100 Rejections
Karen Kao’s column this month spoke to me and made me think that somehow we’d made a secret pact at the beginning of this year.
You see, I vowed New Year’s Day 2019 to achieve a goal of 100 rejections. To date I have received 12 rejections.
Like Karen, I’ve also taken a scattershot approach, submitting entries based on what publications wanted. Thousands of publications exist. They all need content. Without a direction for myself, they became my writing compass.
That seemed the easiest thing to do. I had no idea what I was doing, had no map marking a destination, nor plans as to what sort of career goals I had as a writer. Being 54 also heightens the lack of direction I feel as I probably less time ahead of me than behind me.
But writing so much these last three months has clarified a lot for me. I now know both the direction and the destinations for my writing. I want to publish a work of nonfiction (I’m calling it a creative memoir) with a small, well-regarded publishing firm.
To do that I need to publish in the middle- and top-tier journals here in the U.S. That’s where great small presses go to find so-called new talent. The winning-journals are their water holes.
A few years ago I stared at the list of top journals and stared and stared and stared. I felt my writing so precious I froze myself into inaction. Having a goal of 100 rejections has forced me to let go of my specialness and write.
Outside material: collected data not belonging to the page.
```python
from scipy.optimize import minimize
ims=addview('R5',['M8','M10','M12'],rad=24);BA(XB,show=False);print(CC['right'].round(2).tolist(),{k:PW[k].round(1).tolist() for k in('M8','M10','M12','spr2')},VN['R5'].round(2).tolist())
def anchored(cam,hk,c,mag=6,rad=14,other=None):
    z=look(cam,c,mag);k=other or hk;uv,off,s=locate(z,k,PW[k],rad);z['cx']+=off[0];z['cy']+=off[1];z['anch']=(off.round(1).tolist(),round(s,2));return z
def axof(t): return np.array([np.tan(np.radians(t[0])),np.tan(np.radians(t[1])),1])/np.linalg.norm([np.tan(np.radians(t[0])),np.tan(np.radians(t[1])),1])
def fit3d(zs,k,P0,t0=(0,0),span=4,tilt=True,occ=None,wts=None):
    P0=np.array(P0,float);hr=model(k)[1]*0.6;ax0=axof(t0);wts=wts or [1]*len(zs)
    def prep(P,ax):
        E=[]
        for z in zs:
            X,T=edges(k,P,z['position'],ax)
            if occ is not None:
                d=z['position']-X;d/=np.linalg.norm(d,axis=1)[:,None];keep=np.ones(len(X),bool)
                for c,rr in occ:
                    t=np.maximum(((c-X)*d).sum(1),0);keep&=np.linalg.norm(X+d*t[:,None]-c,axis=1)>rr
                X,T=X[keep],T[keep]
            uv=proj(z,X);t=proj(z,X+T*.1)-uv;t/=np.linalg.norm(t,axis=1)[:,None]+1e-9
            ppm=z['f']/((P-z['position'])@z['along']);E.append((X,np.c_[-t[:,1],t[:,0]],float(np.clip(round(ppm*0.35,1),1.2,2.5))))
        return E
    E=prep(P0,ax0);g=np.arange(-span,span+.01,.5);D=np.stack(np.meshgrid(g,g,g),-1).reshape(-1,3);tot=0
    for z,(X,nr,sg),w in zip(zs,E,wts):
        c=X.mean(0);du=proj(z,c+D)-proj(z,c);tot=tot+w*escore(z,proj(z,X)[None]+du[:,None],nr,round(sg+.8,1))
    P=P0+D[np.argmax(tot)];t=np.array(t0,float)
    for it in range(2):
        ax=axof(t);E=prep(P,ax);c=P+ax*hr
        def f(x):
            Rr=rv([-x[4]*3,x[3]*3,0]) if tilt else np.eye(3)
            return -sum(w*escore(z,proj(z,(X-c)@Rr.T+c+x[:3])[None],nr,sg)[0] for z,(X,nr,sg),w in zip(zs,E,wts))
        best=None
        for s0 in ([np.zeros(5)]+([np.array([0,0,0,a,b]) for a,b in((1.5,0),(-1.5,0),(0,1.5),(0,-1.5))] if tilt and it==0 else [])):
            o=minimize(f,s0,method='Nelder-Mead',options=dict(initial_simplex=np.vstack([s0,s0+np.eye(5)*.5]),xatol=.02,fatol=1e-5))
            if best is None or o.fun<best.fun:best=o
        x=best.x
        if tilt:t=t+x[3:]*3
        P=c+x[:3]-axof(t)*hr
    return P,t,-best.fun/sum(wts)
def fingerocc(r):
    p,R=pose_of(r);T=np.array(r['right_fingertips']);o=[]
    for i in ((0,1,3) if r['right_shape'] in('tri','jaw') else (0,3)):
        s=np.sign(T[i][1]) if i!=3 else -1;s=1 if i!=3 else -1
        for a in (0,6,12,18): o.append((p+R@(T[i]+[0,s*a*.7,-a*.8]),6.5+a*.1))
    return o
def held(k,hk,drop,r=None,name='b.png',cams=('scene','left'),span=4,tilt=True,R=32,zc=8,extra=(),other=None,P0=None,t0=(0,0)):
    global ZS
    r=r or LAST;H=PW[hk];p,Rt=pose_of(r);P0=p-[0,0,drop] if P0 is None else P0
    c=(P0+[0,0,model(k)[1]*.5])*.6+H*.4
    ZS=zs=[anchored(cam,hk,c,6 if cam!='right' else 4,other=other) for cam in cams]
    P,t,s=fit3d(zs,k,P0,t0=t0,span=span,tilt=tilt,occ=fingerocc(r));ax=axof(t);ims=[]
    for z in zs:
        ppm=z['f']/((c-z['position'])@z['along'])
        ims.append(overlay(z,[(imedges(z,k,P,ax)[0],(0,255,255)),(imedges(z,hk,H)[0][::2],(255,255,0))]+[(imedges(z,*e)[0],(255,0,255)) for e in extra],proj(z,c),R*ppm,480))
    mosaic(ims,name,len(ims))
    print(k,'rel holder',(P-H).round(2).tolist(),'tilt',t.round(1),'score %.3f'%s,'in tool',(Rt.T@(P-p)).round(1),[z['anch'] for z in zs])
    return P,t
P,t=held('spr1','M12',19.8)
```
Little time makes parsing each word over tea impossible. Now I must endeavor to master the work as quickly as possible then move on. I don’t think I’ve necessarily become a better writer as a result of pursuing 100 rejections, but I have become a better editor. I’m better able to spot when the energy flags in a piece or when I’m writing simply to impress others. I’m also getting better at sticking to my chosen theme.
One hundred rejections primes me for reality. The majority of my submissions will result in rejection. But the faster I get rejected the faster I’ll receive an acceptance.
Somewhere in all of this lies an existential metaphor for life. Sisyphus and the rock and the hill and all that. There is something, though, about pursuing this goal.
I’ve had to become attentive to all the processes that surround this goal. How am I using my time, for example. Wasting it reading my phone? Install an app like Freedom and kill everything non-essential. Reading easily consumable fiction and nonfiction? That only happens every third book now.
When I write as much as I do now the great writers of the English language invigorate my writing like vegetables do for the athlete. Quality in equals quality out.
As an American we are loathe to ever admit failure or to even pursue failure as a goal. But that’s what I’m doing now. To paraphrase Samuel Beckett it’s failing to fail better.
Another payoff for me as an American is our peculiarly American need for stories in which we defeat seemingly impossible odds.
“Oh, I was rejected 742 times by Agni Magazine before they accepted me.”
I look forward to hearing how Karen’s journey progresses this year. May you receive many rejections!